Tidak hanya itu, panitia juga memberikan pelatihan keterampilan menyablon kepada para peserta. Antusiasme terlihat ketika para penggalang berbaris rapi menunggu giliran menyablon kaus yang telah mereka siapkan dari rumah.
Camat Grogol Petamburan, Kak Raditian Ramajaya, selaku Ketua Majelis Pembimbing Ranting (Ka Mabiran) Pramuka, menegaskan bahwa Jambore bukan sekadar kegiatan berkemah. Menurutnya, Jambore merupakan wahana pembentukan karakter bagi peserta didik.

“Jambore adalah kawah candradimuka bagi adik-adik penggalang untuk belajar disiplin, gotong royong, dan tanggung jawab yang tidak bisa didapatkan hanya di dalam kelas,” ujarnya saat upacara pembukaan sekaligus pelepasan peserta.
Meski sempat diguyur hujan ringan khas wilayah Bogor, kegiatan tetap berlangsung lancar dan penuh semangat. Suasana keakraban dan kebersamaan tampak mewarnai area perkemahan, terutama saat pelaksanaan berbagai permainan dan kegiatan kelompok.

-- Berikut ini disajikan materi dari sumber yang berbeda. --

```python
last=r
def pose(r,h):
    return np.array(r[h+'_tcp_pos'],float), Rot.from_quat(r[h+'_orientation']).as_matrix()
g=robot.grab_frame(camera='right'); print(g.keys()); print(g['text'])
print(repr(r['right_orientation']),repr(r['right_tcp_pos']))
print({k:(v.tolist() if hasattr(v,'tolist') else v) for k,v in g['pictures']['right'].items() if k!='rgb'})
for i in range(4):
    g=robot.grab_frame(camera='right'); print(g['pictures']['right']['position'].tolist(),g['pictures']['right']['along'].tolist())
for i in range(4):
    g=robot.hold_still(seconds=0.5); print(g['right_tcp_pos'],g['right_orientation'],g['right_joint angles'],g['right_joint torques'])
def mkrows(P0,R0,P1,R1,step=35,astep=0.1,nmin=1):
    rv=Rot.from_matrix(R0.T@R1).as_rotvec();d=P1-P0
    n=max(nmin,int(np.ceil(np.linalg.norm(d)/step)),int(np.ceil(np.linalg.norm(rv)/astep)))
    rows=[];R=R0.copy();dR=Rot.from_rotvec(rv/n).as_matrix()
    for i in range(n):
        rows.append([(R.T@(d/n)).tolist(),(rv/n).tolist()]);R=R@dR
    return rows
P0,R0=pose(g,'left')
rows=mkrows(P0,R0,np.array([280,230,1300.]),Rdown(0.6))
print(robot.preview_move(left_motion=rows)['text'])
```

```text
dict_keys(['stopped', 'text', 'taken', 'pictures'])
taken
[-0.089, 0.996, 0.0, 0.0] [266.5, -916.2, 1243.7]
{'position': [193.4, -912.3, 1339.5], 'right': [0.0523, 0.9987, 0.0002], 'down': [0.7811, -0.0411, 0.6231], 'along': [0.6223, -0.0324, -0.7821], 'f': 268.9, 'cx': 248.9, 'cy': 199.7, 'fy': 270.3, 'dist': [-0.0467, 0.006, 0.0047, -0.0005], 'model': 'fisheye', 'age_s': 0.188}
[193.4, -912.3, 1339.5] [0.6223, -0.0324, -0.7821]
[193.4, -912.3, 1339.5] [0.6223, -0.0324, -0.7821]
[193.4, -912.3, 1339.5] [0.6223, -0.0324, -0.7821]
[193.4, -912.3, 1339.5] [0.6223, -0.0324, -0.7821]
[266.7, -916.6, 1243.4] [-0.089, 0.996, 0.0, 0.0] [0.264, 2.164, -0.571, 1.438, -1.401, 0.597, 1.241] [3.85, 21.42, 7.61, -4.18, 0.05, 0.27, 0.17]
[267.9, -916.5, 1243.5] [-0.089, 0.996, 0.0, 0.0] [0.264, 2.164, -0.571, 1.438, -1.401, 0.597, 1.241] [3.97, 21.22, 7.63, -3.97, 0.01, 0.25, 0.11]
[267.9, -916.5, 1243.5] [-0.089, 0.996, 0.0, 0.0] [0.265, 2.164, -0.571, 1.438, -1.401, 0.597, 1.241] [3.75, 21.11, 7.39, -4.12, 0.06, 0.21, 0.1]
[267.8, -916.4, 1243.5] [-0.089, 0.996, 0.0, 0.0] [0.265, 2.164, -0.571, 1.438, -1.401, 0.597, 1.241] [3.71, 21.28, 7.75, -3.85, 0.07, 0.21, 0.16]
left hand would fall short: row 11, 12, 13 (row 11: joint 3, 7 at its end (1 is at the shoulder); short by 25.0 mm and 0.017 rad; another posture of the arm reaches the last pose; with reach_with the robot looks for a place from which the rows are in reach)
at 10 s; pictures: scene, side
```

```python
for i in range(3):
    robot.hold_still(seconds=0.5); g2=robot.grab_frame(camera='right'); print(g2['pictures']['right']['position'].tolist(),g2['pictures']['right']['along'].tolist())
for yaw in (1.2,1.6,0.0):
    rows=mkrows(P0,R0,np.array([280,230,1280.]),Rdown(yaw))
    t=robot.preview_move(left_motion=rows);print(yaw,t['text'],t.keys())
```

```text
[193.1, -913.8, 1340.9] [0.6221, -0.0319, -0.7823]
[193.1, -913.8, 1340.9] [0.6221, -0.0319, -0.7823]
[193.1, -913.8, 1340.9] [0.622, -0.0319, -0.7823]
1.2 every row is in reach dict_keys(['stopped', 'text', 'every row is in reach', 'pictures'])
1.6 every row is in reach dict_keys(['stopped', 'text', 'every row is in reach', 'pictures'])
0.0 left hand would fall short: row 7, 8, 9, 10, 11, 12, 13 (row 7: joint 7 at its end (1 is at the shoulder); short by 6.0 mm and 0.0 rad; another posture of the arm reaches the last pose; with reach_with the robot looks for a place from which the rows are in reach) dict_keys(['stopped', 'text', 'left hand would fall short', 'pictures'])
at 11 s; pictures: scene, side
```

Salah satu peserta Penggalang Putri, Kak Andini, mengaku senang dapat mengikuti Jamran ini. Ia menyebut pengalaman wide game menjadi momen paling berkesan karena menuntut kekompakan regu. Sementara itu, Kak Raka, peserta Penggalang Putra, mengatakan kegiatan memasak mandiri dan api unggun menjadi pengalaman berharga yang mengajarkannya arti disiplin dan kerja keras.
Ketua Kwarran Grogol Petamburan, Kak Akhmad Luthfi, memberikan apresiasi kepada seluruh peserta yang tetap tangguh mengikuti kegiatan meski kondisi cuaca sempat kurang bersahabat. Ia berharap pengalaman Jamran ini dapat menjadi bekal positif bagi para penggalang di Gugus Depan masing-masing.

Kegiatan Jambore Ranting Kwarran Grogol Petamburan resmi ditutup pada Sabtu siang dengan upacara pelepasan tanda peserta. Para penggalang kembali ke daerah masing-masing dengan membawa pengalaman berharga, sahabat baru, serta semangat untuk terus mengembangkan Gerakan Pramuka.